Recientes expresiones de hombres encumbrados del poder, entre ellos el mismísimo presidente Alberto Fernández, no ayudan a sostener la esperanza en que se produzca un golpe de volante hacia un plan con consenso político que ponga al país en otra sintonía.
Sostener que la inflación es un fenómeno provocado por la ansiedad de la población o que las filas en los restoranes de Mar del Plata valen más que los datos del Indec sobre pobreza e indigencia, no solo son memes envasados en origen, sino que además –y es lo que más importa- provocan un enorme desaliento, porque ¿qué respuesta a los problemas de fondo se puede esperar de quienes ni los viven ni los ven?
Un síntoma
Con ese marco, no puede sorprender que lo más disruptivo de la campaña sea un candidato que capitaliza todo eso presentándose como algo completamente ajeno a la política y que propone patear todos los tableros de la actual organización del Estado nacional.
Javier Milei ocupa un lugar creciente en las encuestas por los méritos de su estrategia comunicacional pero más aún porque la turbina central de su ascenso es el fracaso y la falta de autocrítica de las dos principales coaliciones del país.
Es seguro que una altísima proporción de quienes dicen que lo votarán no tengan idea de cuál es el efecto que sobre ellos mismos tendrán las ideas del libertario en caso de ser aplicadas. Les basta con saber que ese señor del peinado estrafalario está en contra de casi todo. Milei no es un fenómeno en sí mismo.
Milei es un síntoma del fenómeno, y el fenómeno es el inmenso hartazgo de una porción inestimable de la ciudadanía por el fracaso del proyecto de país que pudo ser la Argentina y no fue.
Un proyecto que -también hay que decirlo- pocas veces estuvo claro y que en ninguna de esas ocasiones logró sobrevivir a los banquinazos y tragedias de nuestra historia.
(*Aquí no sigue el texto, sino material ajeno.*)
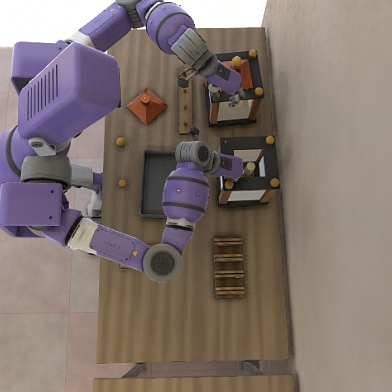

Pese a tanta pérdida de energías, de vidas y de tiempo, ningún partido termina antes del pitazo final.
Las adversidades y el empecinamiento de nuestros gobiernos en esperar que el mundo se adapte a la Argentina -en vez de intentar lo inverso- indujeron en los habitantes de este territorio una capacidad de reinvención que es parte de las matemáticas de la existencia.
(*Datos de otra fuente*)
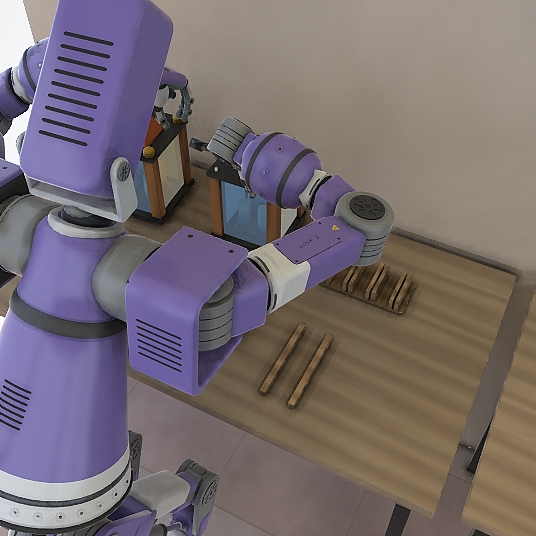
Y así como en el conocido chiste Dios compensó las riqueza naturales adjudicadas a nuestro país con una clase política apta para malograrlas, también puso de pie sobre nuestro suelo hombres y mujeres que a esta altura ya saben respirar debajo del agua. Eso sí, justo ahora que hay sequía.
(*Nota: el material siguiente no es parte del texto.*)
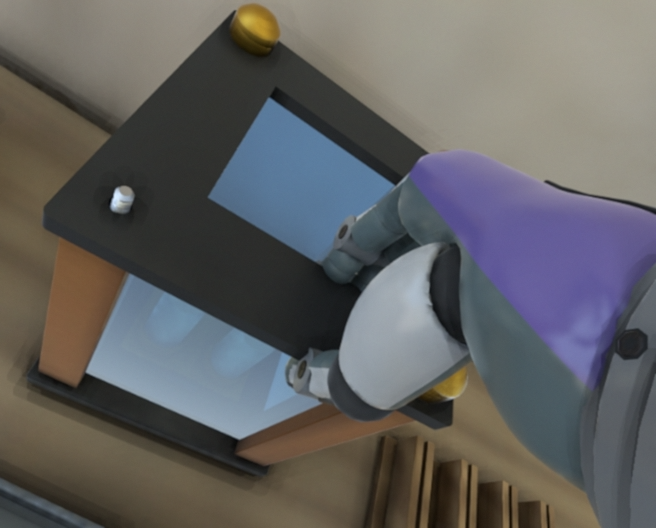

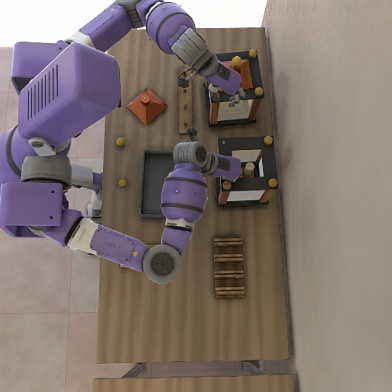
Pero ésta, finalmente, es apenas una ironía más de nuestra falta de fortuna. Lo que vale, todavía, es que hay argentinos que están dispuestos a seguir poniendo el alma en la pelea diaria por sus sueños, pero sobre todo por los de sus hijos y por esas cosas que nos enseñaban las maestras antes de las fechas patrias.
Falta que quienes deciden tengan la grandeza de bajarse de sus monumentos, ser menos de bronce y más de carne y hueso, y proponerse un entendimiento en serio que nos haga egresar de la interminable adolescencia. Bien mirado, no es mucho pedir.